Malta second interconnector moves toward installation

Malta second interconnector moves toward installation

Malta’s second interconnector has moved from manufacture toward marine installation. The 122km, 225MW HVAC link will strengthen Malta’s electricity connection to Sicily, adding resilience, redundancy, and greater operational flexibility for the island grid.


IN Brief:

  • Nexans has completed manufacturing and testing of the high-voltage cable for Malta’s second Sicily interconnector.
  • The project will provide an approximately 122km, 225MW HVAC link between Malta and mainland Europe.
  • The cable adds redundancy to Malta’s existing interconnector and supports long-term grid resilience.

Nexans has completed manufacturing and testing of the high-voltage subsea cable for Malta’s second electricity interconnector with Sicily, moving the project toward its offshore installation phase.

The approximately 122km, 225MW HVAC connection will create an additional electricity route between Malta and the Italian island, strengthening the island’s link to mainland Europe’s power system. Installation work is expected to use the cable-laying vessel Electra once the project moves from factory completion to marine deployment.

Manufacturing has involved a multi-stage process covering fibre-optic cable production, copper conductor drawing, insulation, sheath extrusion, phase assembly, and armouring. That armoured construction is central to the cable’s subsea performance, where the asset must withstand the mechanical stresses of load-out, laying, seabed contact, burial, and long-term operation in a marine environment.

Malta’s first interconnector, commissioned in 2015, created the island’s physical electricity connection to the European grid. A second link adds redundancy to that system, reducing the risks associated with dependence on a single subsea route and giving system operators more room to manage import capacity, maintenance, outage planning, and domestic generation.

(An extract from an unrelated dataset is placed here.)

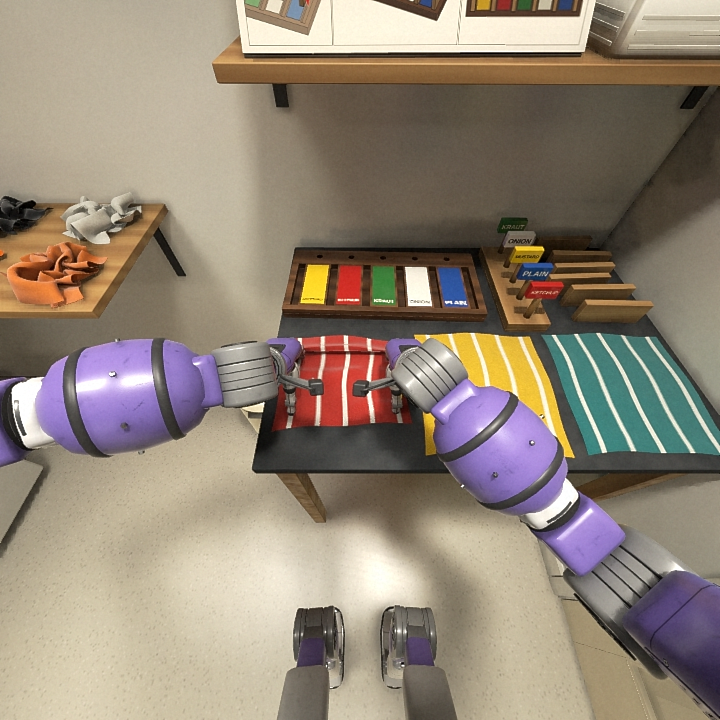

For an island electricity system, interconnection is not only a capacity question. Subsea links sit at the intersection of security of supply, system stability, repair logistics, and long-term resilience. A spare cable length will be stored in Malta for future repair needs, giving the operator access to a critical component that cannot be procured quickly once a fault has occurred.

Repair strategy is a defining part of subsea cable engineering. Fault location, marine mobilisation, cable recovery, jointing, testing, and recommissioning are specialist operations, often shaped by weather windows, vessel availability, seabed conditions, and the physical protection applied during original installation. A second cable gives Malta stronger operational options if maintenance or fault response affects either route.

Across Europe, interconnectors are increasingly being treated as strategic grid assets rather than simple import-export links. The development of hybrid offshore interconnector models reflects a broader direction in which subsea infrastructure supports renewable export, cross-border trading, and system resilience through more sophisticated electrical architectures.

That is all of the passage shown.